I love the author's boiling, barely restrained contempt for each member of the band. This balances it out from hagiography into straight objectivity with a little myth-busting for good measure.
Like so many, I was a huge fan of the band in the '80s, attracted to the enigma they created. This is the Rosetta Stone to all that purposeful eccentricity.
Didn't really thoroughly read this, as I'd just picked it up out of nostalgia (my best friend in high school had a copy and she still remembers a lot of R.E.M. fun facts. Hey, remember when loving a band meant you felt like you should know everything about them? Maybe in case some dude challenged you on your fan credentials?). The songwriting chapters really are fantastic - I could take or leave the R.E.M.opedia parts but the glimpse into Michael Stipe's brain is wonderful and weird as hell.

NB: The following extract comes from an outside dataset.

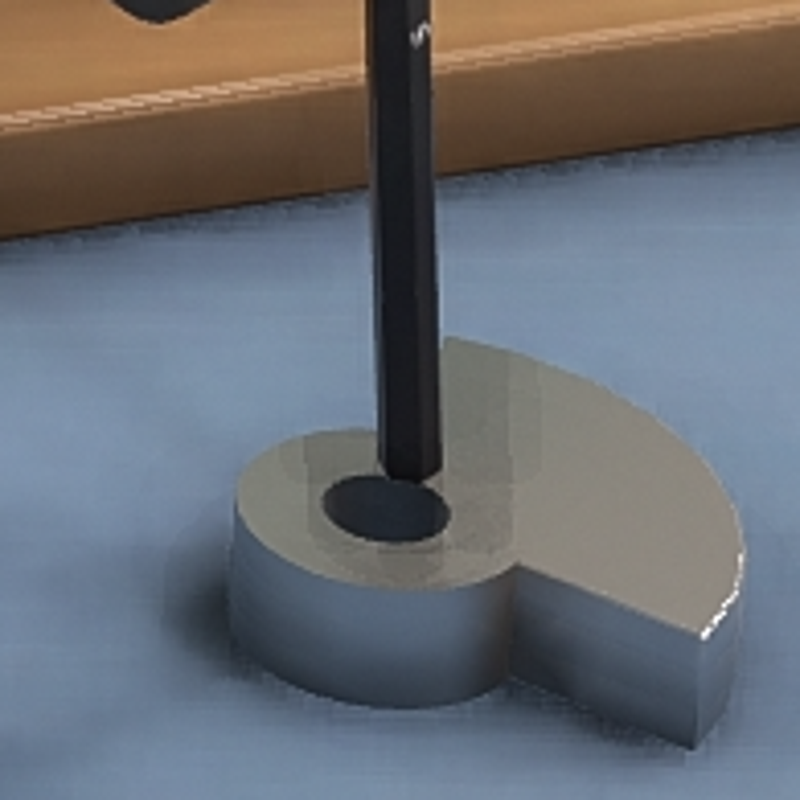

This was a really great resource for info about the band from their first 15 years (basically up through the release of Monster and the related tour), though not really something to read straight through as portions can be a little dry (by design, mind, the author even clearly explains this).

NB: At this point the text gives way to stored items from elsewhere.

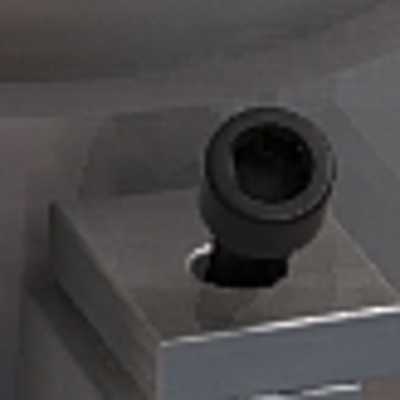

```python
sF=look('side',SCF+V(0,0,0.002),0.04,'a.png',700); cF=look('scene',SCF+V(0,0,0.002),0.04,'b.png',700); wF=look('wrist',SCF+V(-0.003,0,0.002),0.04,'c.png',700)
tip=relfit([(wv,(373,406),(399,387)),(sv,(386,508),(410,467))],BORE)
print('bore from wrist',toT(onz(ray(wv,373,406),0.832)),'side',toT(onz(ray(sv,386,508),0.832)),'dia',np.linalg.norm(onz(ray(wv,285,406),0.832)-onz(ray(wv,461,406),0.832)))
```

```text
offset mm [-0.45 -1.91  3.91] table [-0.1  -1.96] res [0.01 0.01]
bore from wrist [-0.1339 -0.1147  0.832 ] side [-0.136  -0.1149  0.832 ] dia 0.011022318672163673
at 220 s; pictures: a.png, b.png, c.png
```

(Re-read.) In preparation of our pilgrimage to Athens in Jan.-Feb. 2022 (a long time coming -- 25+ years as a fan -- and we waited too long and missed the real railroad trestle), I reread the seminal text on their career up to '95. It's not a biography but a reference guide, delving into a different aspect of the band's output and periphery in each chapter. Gray, a British rock journalist, is a brilliant and tough-minded writer and the book had a huge influence on me, especially in its lyrical analysis, its ghostly depictions of the South and how it informed R.E.M.'s early work, and its often hilarious descriptions of TV appearances and music videos. This second edition was published just before Bill Berry left the band and I almost wore it thin from how much I read and consulted it during the peak of my fandom as a teenager. I admit there's a sense in which I played it up a bit in my mind all these years; its segmented nature, while ideal for setting it apart from more conventional rock books, does leave it without a heart, and some of its chapters now seem completely unnecessary (like one in which Gray describes all the sitcoms and movies that made even passing reference to R.E.M.). Some of it is clearly the kind of thing that would be better off as a text file on a '90s-vintage fansite. And the fact that it's missing the latter half of the band's history does hurt, even if virtually everyone would agree their best years are covered. (I don't know how Gray felt about the post-Berry material; to my knowledge, he's never commented, and I did check. All his later books are about the Clash or are more general.) But when Gray has the opportunity to really write, he's really the star of this thing, and his prose and insights are strong enough to make you want more, or to make you wish there were a lot more books like this.
Probably the best history of R.E.M. available on the market, even if it's not really up to date. R.E.M.: Fiction may be more complete up to this point, but nothing else written about the band comes close to this book.
A thorough study of the band. It felt more like a R.E.M. manual than a biography. Now that R.E.M. is over, I'd love to see an updated and final version of the book (maybe 2 volumes?)